Most Stagecoach buses were grounded between 9.30 a.m., and 2.30 p.m., on April 28 when drivers attended a stop-work meeting to discuss a new pay offer. Neither the union nor management would disclose details of the offer except to say it contained some “new components”. Both sides have agreed to a “facilitation” meeting overseen by an Employment Relations Ministry mediator to try to resolve the dispute. If the talks fail, bus drivers will strike for six days from May 5.

Teachers to strike over non-payment of salaries

At least 760 Morobe province teachers in the Papua New Guinea (PNG) will strike on May 2 over the non-payment of salaries for the past six weeks. They are also owed 204,764 kina ($US64,594) in fare assistance allowances for 2004.

The teachers’ salaries have been held up due to a dispute between the PNG government and the Morobe provincial administration over who should pay them. The teachers are employed in newly established secondary and provincial high schools that the PNG Teaching Services Commission says it has not yet approved and therefore funds for wages were not available.

The teachers have blamed senior education officials in the province for their predicament and are demanding the provincial administration pay their salaries. PNG Teachers Association Mamose regional secretary Arnold Kondil said the union would now serve a strike notice.

Fiji garment factory closures throw thousands out of work

On April 22, Fiji’s major garment manufacturer, Ghim Li Apparel closed its four factories in Ba, Nadi, Lautoka at the cost of over 3,000 jobs.
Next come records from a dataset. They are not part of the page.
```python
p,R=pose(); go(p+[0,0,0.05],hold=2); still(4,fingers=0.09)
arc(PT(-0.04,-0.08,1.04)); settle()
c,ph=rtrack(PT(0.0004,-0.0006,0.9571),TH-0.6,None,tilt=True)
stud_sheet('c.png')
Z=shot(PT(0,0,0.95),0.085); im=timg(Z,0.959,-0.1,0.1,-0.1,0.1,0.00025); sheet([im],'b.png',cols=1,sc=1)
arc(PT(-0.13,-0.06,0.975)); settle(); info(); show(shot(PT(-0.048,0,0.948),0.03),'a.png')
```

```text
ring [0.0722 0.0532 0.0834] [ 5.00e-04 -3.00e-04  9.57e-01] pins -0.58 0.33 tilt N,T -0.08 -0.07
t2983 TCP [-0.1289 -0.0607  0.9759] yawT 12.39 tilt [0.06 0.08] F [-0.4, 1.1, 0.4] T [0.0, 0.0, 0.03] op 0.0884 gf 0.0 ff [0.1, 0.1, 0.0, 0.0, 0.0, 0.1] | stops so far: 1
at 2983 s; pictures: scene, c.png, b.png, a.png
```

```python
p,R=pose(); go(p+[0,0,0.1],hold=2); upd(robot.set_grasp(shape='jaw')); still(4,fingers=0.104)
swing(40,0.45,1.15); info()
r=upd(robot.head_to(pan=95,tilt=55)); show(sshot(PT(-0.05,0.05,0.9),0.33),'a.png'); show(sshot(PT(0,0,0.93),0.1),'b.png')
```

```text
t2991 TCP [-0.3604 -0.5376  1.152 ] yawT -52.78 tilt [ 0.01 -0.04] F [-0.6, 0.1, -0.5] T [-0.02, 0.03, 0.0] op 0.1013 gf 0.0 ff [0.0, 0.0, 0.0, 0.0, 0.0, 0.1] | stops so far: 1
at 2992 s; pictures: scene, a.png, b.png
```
The owner’s claim that they were forced to close the plants because of sales losses in the US after World Trade Organisation rules ended Fiji’s tax-free status in January.

Lautoka City Council town clerk, Rusp Raj, said the closures and layoffs would have a serious impact on many support industries, in particular those providing bus and taxi services to the plants. Many more job losses in the Fiji garment industry are expected in the future as the remaining manufacturers find it increasingly difficult to compete with China’s garment industry. Figures show that returns for the industry in Fiji dwindled by 20 percent between 2001 and 2003. Many factories that once operated six days a week have cut back to just four days. More than 12,000 jobs are at risk.